В тот же вечер мы, чтобы не мешать Асадову, перебрались в холл. Впервые Арсений Александрович мне назвал имя Ларисы Миллер, это было единственное имя, которое он и позже неоднократно мне называл, если речь заводилась о молодых, подчеркну — о непечатающихся. В период нашей недолгой, но взаимно интенсивной дружбы я от Тарковского никакого другого “молодого” имени не слышала. А в тот вечер Тарковский наизусть мне прочел, как я узнала спустя много лет, посвященное ему стихотворение Ларисы Миллер. Оно мне очень понравилось, а Арсений Александрович посмотрел на меня горделиво, словно бы сам написал или выиграл шахматную партию. В стихотворении говорилось что-то об иконе, и оно вписывалось в полумрак, в котором мы сидели: на двух стенах оставлялись на ночь только два невыключенных свечкообразных бра.

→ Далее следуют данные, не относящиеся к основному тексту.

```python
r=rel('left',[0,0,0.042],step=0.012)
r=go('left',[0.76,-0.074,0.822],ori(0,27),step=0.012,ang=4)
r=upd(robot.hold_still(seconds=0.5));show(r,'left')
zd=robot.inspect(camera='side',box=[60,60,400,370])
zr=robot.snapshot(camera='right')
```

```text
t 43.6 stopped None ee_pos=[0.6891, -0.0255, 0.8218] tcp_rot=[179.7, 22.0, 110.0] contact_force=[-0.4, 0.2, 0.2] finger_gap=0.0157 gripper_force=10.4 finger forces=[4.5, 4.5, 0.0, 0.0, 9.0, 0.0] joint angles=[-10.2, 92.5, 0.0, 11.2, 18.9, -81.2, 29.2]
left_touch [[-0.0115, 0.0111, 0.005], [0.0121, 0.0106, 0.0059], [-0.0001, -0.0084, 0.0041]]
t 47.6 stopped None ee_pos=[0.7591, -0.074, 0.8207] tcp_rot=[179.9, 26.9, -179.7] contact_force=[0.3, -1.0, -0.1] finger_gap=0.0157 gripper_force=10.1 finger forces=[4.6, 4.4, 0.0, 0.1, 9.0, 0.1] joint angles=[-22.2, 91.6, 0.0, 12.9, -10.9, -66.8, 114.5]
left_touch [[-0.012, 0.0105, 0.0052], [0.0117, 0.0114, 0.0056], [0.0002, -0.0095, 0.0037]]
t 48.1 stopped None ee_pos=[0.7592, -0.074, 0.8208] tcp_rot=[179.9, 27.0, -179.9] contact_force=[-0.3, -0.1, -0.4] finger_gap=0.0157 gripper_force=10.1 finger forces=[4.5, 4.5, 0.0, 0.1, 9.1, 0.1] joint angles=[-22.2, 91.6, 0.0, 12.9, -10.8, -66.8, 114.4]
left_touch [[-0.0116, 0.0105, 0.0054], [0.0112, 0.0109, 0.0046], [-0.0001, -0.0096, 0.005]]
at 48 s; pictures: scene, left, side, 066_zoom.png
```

Видимо, из-за церковно-обрядовой окраски этого стихотворения разговор перешел к излюбленной Тарковским теме — ложной религиозности символистов, в частности — к Блоку:

— Куда это годится, превращать прекрасную даму в Пречистую Деву Марию? Чистой воды язычество. Верно, слишком много воды, туману, кораблей и парусов. (Тарковский часто употреблял “верно” как утвердительно, так и предположительно).

— Помилуйте, Арсений Александрович, в ваших стихах встречаются чисто знаковые корабли, крыла и паруса.

— Никакой символистской эмблематики у меня и быть не может. С детства обожал Лермонтова. Мои “крыла”, верно, из “По небу полуночи ангел летел”, а паруса, хоть их у меня раз-два и обчелся — из “Белеет парус одинокий”.

— Вот именно, верно, — передразнила я Тарковского, — неужто вы не обратили внимания, что “Белеет парус одинокий” — произведение символистское?

— Инна, — засмеялся Тарковский, поняв, что я его передразниваю, — верно, вы и блещете красотой, но умом отнюдь не блещете.

— Согласна, я — дура, но и дураку видно: в трех строфах — три разные погоды. В первой — туман, во второй — буря, а в третьей — солнечное небо и “струя светлей лазури”. Разве — не символизм?

Тарковский озадаченно замолчал. Но в озадаченном замолкании я усмотрела растерянное согласие, ибо в любом споре последнее слово Тарковский оставлял за собой.